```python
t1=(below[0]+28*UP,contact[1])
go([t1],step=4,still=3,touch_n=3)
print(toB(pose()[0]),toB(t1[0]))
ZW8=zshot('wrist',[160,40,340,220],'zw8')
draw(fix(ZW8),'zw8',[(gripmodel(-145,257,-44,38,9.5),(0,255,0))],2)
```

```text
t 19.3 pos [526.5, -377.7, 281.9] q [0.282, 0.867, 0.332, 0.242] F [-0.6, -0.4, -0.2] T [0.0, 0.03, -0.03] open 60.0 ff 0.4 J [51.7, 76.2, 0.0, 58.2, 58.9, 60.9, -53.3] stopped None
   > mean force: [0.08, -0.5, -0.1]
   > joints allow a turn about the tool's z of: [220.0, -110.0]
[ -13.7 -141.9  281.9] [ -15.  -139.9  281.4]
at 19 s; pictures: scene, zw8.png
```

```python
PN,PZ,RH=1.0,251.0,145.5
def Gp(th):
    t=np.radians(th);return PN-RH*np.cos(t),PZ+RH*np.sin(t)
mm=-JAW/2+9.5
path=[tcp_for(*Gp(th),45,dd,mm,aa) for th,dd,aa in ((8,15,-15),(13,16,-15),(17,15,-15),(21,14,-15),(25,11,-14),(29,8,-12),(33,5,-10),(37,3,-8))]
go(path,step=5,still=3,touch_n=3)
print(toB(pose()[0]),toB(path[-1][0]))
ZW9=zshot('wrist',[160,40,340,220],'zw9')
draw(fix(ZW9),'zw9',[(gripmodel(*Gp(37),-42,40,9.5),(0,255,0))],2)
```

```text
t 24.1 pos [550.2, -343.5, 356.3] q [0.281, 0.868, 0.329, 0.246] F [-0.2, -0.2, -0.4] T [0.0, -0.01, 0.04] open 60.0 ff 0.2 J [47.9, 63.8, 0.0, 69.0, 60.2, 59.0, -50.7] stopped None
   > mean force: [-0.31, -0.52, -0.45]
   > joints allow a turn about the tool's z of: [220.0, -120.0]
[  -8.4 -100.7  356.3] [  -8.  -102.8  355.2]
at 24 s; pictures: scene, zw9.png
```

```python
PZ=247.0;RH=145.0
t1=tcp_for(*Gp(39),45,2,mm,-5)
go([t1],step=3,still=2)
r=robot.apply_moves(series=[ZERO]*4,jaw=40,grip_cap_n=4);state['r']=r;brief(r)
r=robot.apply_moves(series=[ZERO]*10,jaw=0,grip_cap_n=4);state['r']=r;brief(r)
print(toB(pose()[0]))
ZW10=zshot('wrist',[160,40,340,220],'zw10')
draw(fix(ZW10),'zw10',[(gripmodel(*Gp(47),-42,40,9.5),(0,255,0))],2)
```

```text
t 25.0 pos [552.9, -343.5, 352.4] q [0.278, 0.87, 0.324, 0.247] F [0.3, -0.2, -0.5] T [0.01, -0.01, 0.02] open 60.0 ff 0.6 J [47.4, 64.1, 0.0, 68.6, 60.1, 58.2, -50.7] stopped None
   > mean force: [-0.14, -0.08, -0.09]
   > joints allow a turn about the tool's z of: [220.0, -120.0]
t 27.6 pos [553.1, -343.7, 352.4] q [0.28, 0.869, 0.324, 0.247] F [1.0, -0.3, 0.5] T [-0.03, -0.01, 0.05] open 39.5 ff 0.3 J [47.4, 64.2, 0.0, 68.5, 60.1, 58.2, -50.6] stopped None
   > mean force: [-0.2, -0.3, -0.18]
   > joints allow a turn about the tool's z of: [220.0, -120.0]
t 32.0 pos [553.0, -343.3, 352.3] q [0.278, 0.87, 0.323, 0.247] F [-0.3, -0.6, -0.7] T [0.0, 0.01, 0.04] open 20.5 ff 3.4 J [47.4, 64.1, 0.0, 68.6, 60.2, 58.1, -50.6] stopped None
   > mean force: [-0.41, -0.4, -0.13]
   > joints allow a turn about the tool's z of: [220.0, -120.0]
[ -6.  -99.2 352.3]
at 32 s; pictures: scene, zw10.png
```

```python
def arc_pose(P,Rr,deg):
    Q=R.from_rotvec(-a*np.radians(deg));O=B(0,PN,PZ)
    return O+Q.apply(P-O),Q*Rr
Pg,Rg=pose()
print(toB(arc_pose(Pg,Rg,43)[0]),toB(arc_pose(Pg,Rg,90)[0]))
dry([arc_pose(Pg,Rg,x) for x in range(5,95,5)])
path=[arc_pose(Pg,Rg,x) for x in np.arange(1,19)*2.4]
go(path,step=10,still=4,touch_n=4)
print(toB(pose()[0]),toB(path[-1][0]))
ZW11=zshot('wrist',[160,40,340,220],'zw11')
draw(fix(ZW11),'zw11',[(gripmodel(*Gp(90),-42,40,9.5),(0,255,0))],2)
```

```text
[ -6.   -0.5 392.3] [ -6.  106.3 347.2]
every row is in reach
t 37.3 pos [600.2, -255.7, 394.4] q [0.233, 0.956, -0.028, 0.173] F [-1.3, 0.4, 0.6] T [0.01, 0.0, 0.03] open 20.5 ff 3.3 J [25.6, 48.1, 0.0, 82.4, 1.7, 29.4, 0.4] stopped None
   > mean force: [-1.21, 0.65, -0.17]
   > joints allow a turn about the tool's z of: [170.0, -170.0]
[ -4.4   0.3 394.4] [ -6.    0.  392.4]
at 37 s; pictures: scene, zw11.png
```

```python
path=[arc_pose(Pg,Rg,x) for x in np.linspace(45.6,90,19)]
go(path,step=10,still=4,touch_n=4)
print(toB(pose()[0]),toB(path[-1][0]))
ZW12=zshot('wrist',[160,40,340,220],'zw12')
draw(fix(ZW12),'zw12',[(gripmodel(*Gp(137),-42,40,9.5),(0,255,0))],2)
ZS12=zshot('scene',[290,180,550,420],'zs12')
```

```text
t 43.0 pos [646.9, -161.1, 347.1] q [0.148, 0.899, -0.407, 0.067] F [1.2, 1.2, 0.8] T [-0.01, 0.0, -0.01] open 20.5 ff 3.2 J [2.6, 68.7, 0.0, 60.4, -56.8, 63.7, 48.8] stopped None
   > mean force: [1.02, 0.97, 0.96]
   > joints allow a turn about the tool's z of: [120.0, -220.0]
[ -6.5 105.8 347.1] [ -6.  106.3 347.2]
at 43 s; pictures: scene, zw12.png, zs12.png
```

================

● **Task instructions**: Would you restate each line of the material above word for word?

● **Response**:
```python
t1=(below[0]+28*UP,contact[1])
go([t1],step=4,still=3,touch_n=3)
print(toB(pose()[0]),toB(t1[0]))
ZW8=zshot('wrist',[160,40,340,220],'zw8')
draw(fix(ZW8),'zw8',[(gripmodel(-145,257,-44,38,9.5),(0,255,0))],2)
```

```text
t 19.3 pos [526.5, -377.7, 281.9] q [0.282, 0.867, 0.332, 0.242] F [-0.6, -0.4, -0.2] T [0.0, 0.03, -0.03] open 60.0 ff 0.4 J [51.7, 76.2, 0.0, 58.2, 58.9, 60.9, -53.3] stopped None
   > mean force: [0.08, -0.5, -0.1]
   > joints allow a turn about the tool's z of: [220.0, -110.0]
[ -13.7 -141.9  281.9] [ -15.  -139.9  281.4]
at 19 s; pictures: scene, zw8.png
```

```python
PN,PZ,RH=1.0,251.0,145.5
def Gp(th):
    t=np.radians(th);return PN-RH*np.cos(t),PZ+RH*np.sin(t)
mm=-JAW/2+9.5
path=[tcp_for(*Gp(th),45,dd,mm,aa) for th,dd,aa in ((8,15,-15),(13,16,-15),(17,15,-15),(21,14,-15),(25,11,-14),(29,8,-12),(33,5,-10),(37,3,-8))]
go(path,step=5,still=3,touch_n=3)
print(toB(pose()[0]),toB(path[-1][0]))
ZW9=zshot('wrist',[160,40,340,220],'zw9')
draw(fix(ZW9),'zw9',[(gripmodel(*Gp(37),-42,40,9.5),(0,255,0))],2)
```

```text
t 24.1 pos [550.2, -343.5, 356.3] q [0.281, 0.868, 0.329, 0.246] F [-0.2, -0.2, -0.4] T [0.0, -0.01, 0.04] open 60.0 ff 0.2 J [47.9, 63.8, 0.0, 69.0, 60.2, 59.0, -50.7] stopped None
   > mean force: [-0.31, -0.52, -0.45]
   > joints allow a turn about the tool's z of: [220.0, -120.0]
[  -8.4 -100.7  356.3] [  -8.  -102.8  355.2]
at 24 s; pictures: scene, zw9.png
```

```python
PZ=247.0;RH=145.0
t1=tcp_for(*Gp(39),45,2,mm,-5)
go([t1],step=3,still=2)
r=robot.apply_moves(series=[ZERO]*4,jaw=40,grip_cap_n=4);state['r']=r;brief(r)
r=robot.apply_moves(series=[ZERO]*10,jaw=0,grip_cap_n=4);state['r']=r;brief(r)
print(toB(pose()[0]))
ZW10=zshot('wrist',[160,40,340,220],'zw10')
draw(fix(ZW10),'zw10',[(gripmodel(*Gp(47),-42,40,9.5),(0,255,0))],2)
```

```text
t 25.0 pos [552.9, -343.5, 352.4] q [0.278, 0.87, 0.324, 0.247] F [0.3, -0.2, -0.5] T [0.01, -0.01, 0.02] open 60.0 ff 0.6 J [47.4, 64.1, 0.0, 68.6, 60.1, 58.2, -50.7] stopped None
   > mean force: [-0.14, -0.08, -0.09]
   > joints allow a turn about the tool's z of: [220.0, -120.0]
t 27.6 pos [553.1, -343.7, 352.4] q [0.28, 0.869, 0.324, 0.247] F [1.0, -0.3, 0.5] T [-0.03, -0.01, 0.05] open 39.5 ff 0.3 J [47.4, 64.2, 0.0, 68.5, 60.1, 58.2, -50.6] stopped None
   > mean force: [-0.2, -0.3, -0.18]
   > joints allow a turn about the tool's z of: [220.0, -120.0]
t 32.0 pos [553.0, -343.3, 352.3] q [0.278, 0.87, 0.323, 0.247] F [-0.3, -0.6, -0.7] T [0.0, 0.01, 0.04] open 20.5 ff 3.4 J [47.4, 64.1, 0.0, 68.6, 60.2, 58.1, -50.6] stopped None
   > mean force: [-0.41, -0.4, -0.13]
   > joints allow a turn about the tool's z of: [220.0, -120.0]
[ -6.  -99.2 352.3]
at 32 s; pictures: scene, zw10.png
```

```python
def arc_pose(P,Rr,deg):
    Q=R.from_rotvec(-a*np.radians(deg));O=B(0,PN,PZ)
    return O+Q.apply(P-O),Q*Rr
Pg,Rg=pose()
print(toB(arc_pose(Pg,Rg,43)[0]),toB(arc_pose(Pg,Rg,90)[0]))
dry([arc_pose(Pg,Rg,x) for x in range(5,95,5)])
path=[arc_pose(Pg,Rg,x) for x in np.arange(1,19)*2.4]
go(path,step=10,still=4,touch_n=4)
print(toB(pose()[0]),toB(path[-1][0]))
ZW11=zshot('wrist',[160,40,340,220],'zw11')
draw(fix(ZW11),'zw11',[(gripmodel(*Gp(90),-42,40,9.5),(0,255,0))],2)
```

```text
[ -6.   -0.5 392.3] [ -6.  106.3 347.2]
every row is in reach
t 37.3 pos [600.2, -255.7, 394.4] q [0.233, 0.956, -0.028, 0.173] F [-1.3, 0.4, 0.6] T [0.01, 0.0, 0.03] open 20.5 ff 3.3 J [25.6, 48.1, 0.0, 82.4, 1.7, 29.4, 0.4] stopped None
   > mean force: [-1.21, 0.65, -0.17]
   > joints allow a turn about the tool's z of: [170.0, -170.0]
[ -4.4   0.3 394.4] [ -6.    0.  392.4]
at 37 s; pictures: scene, zw11.png
```

```python
path=[arc_pose(Pg,Rg,x) for x in np.linspace(45.6,90,19)]
go(path,step=10,still=4,touch_n=4)
print(toB(pose()[0]),toB(path[-1][0]))
ZW12=zshot('wrist',[160,40,340,220],'zw12')
draw(fix(ZW12),'zw12',[(gripmodel(*Gp(137),-42,40,9.5),(0,255,0))],2)
ZS12=zshot('scene',[290,180,550,420],'zs12')
```

```text
t 43.0 pos [646.9, -161.1, 347.1] q [0.148, 0.899, -0.407, 0.067] F [1.2, 1.2, 0.8] T [-0.01, 0.0, -0.01] open 20.5 ff 3.2 J [2.6, 68.7, 0.0, 60.4, -56.8, 63.7, 48.8] stopped None
   > mean force: [1.02, 0.97, 0.96]
   > joints allow a turn about the tool's z of: [120.0, -220.0]
[ -6.5 105.8 347.1] [ -6.  106.3 347.2]
at 43 s; pictures: scene, zw12.png, zs12.png
```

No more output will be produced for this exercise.